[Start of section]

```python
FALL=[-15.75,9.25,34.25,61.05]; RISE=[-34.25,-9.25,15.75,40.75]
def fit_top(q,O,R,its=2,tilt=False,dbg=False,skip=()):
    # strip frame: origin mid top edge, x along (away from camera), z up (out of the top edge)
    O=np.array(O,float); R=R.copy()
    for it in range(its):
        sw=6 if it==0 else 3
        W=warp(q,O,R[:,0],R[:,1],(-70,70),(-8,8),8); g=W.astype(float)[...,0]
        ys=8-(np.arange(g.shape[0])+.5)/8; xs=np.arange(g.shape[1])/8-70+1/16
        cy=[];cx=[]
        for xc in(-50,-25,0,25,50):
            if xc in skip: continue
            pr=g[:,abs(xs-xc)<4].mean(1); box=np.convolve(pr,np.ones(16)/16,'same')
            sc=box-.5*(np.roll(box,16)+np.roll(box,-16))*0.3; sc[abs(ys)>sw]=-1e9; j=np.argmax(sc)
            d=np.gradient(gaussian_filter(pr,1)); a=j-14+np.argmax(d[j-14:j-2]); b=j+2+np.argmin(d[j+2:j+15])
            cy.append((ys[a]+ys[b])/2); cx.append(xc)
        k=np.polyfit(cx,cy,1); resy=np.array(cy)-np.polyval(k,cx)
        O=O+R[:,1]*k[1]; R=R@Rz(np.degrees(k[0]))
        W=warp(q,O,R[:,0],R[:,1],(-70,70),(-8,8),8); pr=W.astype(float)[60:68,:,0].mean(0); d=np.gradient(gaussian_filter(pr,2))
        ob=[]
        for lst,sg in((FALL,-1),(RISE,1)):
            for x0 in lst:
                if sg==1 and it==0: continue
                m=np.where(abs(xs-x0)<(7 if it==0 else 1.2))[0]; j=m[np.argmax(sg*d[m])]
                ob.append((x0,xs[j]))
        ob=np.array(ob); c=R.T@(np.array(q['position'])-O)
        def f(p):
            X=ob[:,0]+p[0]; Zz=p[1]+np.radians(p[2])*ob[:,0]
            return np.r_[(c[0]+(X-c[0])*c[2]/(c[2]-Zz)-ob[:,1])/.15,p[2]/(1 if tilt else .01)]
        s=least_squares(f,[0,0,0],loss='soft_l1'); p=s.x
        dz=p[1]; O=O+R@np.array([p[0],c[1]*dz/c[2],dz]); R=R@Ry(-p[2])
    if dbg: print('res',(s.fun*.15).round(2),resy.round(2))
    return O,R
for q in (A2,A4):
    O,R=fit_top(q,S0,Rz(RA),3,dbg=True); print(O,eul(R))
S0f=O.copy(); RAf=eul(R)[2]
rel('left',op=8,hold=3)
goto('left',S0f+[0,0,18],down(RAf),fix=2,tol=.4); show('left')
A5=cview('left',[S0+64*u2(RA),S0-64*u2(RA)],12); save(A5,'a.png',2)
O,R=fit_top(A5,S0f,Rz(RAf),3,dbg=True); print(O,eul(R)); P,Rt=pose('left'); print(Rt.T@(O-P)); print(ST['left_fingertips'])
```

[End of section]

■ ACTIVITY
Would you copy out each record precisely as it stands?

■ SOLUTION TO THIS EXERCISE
```python
FALL=[-15.75,9.25,34.25,61.05]; RISE=[-34.25,-9.25,15.75,40.75]
def fit_top(q,O,R,its=2,tilt=False,dbg=False,skip=()):
    # strip frame: origin mid top edge, x along (away from camera), z up (out of the top edge)
    O=np.array(O,float); R=R.copy()
    for it in range(its):
        sw=6 if it==0 else 3
        W=warp(q,O,R[:,0],R[:,1],(-70,70),(-8,8),8); g=W.astype(float)[...,0]
        ys=8-(np.arange(g.shape[0])+.5)/8; xs=np.arange(g.shape[1])/8-70+1/16
        cy=[];cx=[]
        for xc in(-50,-25,0,25,50):
            if xc in skip: continue
            pr=g[:,abs(xs-xc)<4].mean(1); box=np.convolve(pr,np.ones(16)/16,'same')
            sc=box-.5*(np.roll(box,16)+np.roll(box,-16))*0.3; sc[abs(ys)>sw]=-1e9; j=np.argmax(sc)
            d=np.gradient(gaussian_filter(pr,1)); a=j-14+np.argmax(d[j-14:j-2]); b=j+2+np.argmin(d[j+2:j+15])
            cy.append((ys[a]+ys[b])/2); cx.append(xc)
        k=np.polyfit(cx,cy,1); resy=np.array(cy)-np.polyval(k,cx)
        O=O+R[:,1]*k[1]; R=R@Rz(np.degrees(k[0]))
        W=warp(q,O,R[:,0],R[:,1],(-70,70),(-8,8),8); pr=W.astype(float)[60:68,:,0].mean(0); d=np.gradient(gaussian_filter(pr,2))
        ob=[]
        for lst,sg in((FALL,-1),(RISE,1)):
            for x0 in lst:
                if sg==1 and it==0: continue
                m=np.where(abs(xs-x0)<(7 if it==0 else 1.2))[0]; j=m[np.argmax(sg*d[m])]
                ob.append((x0,xs[j]))
        ob=np.array(ob); c=R.T@(np.array(q['position'])-O)
        def f(p):
            X=ob[:,0]+p[0]; Zz=p[1]+np.radians(p[2])*ob[:,0]
            return np.r_[(c[0]+(X-c[0])*c[2]/(c[2]-Zz)-ob[:,1])/.15,p[2]/(1 if tilt else .01)]
        s=least_squares(f,[0,0,0],loss='soft_l1'); p=s.x
        dz=p[1]; O=O+R@np.array([p[0],c[1]*dz/c[2],dz]); R=R@Ry(-p[2])
    if dbg: print('res',(s.fun*.15).round(2),resy.round(2))
    return O,R
for q in (A2,A4):
    O,R=fit_top(q,S0,Rz(RA),3,dbg=True); print(O,eul(R))
S0f=O.copy(); RAf=eul(R)[2]
rel('left',op=8,hold=3)
goto('left',S0f+[0,0,18],down(RAf),fix=2,tol=.4); show('left')
A5=cview('left',[S0+64*u2(RA),S0-64*u2(RA)],12); save(A5,'a.png',2)
O,R=fit_top(A5,S0f,Rz(RAf),3,dbg=True); print(O,eul(R)); P,Rt=pose('left'); print(Rt.T@(O-P)); print(ST['left_fingertips'])
```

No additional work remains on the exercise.